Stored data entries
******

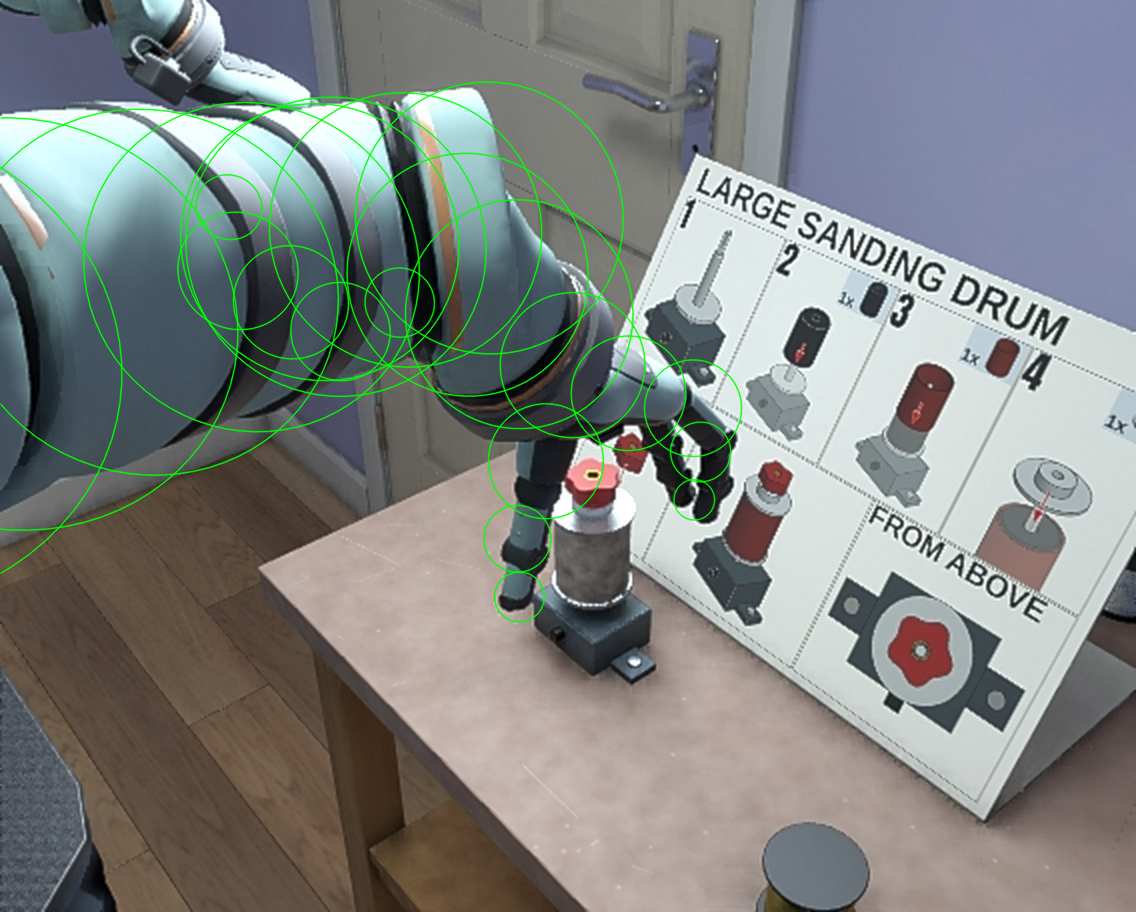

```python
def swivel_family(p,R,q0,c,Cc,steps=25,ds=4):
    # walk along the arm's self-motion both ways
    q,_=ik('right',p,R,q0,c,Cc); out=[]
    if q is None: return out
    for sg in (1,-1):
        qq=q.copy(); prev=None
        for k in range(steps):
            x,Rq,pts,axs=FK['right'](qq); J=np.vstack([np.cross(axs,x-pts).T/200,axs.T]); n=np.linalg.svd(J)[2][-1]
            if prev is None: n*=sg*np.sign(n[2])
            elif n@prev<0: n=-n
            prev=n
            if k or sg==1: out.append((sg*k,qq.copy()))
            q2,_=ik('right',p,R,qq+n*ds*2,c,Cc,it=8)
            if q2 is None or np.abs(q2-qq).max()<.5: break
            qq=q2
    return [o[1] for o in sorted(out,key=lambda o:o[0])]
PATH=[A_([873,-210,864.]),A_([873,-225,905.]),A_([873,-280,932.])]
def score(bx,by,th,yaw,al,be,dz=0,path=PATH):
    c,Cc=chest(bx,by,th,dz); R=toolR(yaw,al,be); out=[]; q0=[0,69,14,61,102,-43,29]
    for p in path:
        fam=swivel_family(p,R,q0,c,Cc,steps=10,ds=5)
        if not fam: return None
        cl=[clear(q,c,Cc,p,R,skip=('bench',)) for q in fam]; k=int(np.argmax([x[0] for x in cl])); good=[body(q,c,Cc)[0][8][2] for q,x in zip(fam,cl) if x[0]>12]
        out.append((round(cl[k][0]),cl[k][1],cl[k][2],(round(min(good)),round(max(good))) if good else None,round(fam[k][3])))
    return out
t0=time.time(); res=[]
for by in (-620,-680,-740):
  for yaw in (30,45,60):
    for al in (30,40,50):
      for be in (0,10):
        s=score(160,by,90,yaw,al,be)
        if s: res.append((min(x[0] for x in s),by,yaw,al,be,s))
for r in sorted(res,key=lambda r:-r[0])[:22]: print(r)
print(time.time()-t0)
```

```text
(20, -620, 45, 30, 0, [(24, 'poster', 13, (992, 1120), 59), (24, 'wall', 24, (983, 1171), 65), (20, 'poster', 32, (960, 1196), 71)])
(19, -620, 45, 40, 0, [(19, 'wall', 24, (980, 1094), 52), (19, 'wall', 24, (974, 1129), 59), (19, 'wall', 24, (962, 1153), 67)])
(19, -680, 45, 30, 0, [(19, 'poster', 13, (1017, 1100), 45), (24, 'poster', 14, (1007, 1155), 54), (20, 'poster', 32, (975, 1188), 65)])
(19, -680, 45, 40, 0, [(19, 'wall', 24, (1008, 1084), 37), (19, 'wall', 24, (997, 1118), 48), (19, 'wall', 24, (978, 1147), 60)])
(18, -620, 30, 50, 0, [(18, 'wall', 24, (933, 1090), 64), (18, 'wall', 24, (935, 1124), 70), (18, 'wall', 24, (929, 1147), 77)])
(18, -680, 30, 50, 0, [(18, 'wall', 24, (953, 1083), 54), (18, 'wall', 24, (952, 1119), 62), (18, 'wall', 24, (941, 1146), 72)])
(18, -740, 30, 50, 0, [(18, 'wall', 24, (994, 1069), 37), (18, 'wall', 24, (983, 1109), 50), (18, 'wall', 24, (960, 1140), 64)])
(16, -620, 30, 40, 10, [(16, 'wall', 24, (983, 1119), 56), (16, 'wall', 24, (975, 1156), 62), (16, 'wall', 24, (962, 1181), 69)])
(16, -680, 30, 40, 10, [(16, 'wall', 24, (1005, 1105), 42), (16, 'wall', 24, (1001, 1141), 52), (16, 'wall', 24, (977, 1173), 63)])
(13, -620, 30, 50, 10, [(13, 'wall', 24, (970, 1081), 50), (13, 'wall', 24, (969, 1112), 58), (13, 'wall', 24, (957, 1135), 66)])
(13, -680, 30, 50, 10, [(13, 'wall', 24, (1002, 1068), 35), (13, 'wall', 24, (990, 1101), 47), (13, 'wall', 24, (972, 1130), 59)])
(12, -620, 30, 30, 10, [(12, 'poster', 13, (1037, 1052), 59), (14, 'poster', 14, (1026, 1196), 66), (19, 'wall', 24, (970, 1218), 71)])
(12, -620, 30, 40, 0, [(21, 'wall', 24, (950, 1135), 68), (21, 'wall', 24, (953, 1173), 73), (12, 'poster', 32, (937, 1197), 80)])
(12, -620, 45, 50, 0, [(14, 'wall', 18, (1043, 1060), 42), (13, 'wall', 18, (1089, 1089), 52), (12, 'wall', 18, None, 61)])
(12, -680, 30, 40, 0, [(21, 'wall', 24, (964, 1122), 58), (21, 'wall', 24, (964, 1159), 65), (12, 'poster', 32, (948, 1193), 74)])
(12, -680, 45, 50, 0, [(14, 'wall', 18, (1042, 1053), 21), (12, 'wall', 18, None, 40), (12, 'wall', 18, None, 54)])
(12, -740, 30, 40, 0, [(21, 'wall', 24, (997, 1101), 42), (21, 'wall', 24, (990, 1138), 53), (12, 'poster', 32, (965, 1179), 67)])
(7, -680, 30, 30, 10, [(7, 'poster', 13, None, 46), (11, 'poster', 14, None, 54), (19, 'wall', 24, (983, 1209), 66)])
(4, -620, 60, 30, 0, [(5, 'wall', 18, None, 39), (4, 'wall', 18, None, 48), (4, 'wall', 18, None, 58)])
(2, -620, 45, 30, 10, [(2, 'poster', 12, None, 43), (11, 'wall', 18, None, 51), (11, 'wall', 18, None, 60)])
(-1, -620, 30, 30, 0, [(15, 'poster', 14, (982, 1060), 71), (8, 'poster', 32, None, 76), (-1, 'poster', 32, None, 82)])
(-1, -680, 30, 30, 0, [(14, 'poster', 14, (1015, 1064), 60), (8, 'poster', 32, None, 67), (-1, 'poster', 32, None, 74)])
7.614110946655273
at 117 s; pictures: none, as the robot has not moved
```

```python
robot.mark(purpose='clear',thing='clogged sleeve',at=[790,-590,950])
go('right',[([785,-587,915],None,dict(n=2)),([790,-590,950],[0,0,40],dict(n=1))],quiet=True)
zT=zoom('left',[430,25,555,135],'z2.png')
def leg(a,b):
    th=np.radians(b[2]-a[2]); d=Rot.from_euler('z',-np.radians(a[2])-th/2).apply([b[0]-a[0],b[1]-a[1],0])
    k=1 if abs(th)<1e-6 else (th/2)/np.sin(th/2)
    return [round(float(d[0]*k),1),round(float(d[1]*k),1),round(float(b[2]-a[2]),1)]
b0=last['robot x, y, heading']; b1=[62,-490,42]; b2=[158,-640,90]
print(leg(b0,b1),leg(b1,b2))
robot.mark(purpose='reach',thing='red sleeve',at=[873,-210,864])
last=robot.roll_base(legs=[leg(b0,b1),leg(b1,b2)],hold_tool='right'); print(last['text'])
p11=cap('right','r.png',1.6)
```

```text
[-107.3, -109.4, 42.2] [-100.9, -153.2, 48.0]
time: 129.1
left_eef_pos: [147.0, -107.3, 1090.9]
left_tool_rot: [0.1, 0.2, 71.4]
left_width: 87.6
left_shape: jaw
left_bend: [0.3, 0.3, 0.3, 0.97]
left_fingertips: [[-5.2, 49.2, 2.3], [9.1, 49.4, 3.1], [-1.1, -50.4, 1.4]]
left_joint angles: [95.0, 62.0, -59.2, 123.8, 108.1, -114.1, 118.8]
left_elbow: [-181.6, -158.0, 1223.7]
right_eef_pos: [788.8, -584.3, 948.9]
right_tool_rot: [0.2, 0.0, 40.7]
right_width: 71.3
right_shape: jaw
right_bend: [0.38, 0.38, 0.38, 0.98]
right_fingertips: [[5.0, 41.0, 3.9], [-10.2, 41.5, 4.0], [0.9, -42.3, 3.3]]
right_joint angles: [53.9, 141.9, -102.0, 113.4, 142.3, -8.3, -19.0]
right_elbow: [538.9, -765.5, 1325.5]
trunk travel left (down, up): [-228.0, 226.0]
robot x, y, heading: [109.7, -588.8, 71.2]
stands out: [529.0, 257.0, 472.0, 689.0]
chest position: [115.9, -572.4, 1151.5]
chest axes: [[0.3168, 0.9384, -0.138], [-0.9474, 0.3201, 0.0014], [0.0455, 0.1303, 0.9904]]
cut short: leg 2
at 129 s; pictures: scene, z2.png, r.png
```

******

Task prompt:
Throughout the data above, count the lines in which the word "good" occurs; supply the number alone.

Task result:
2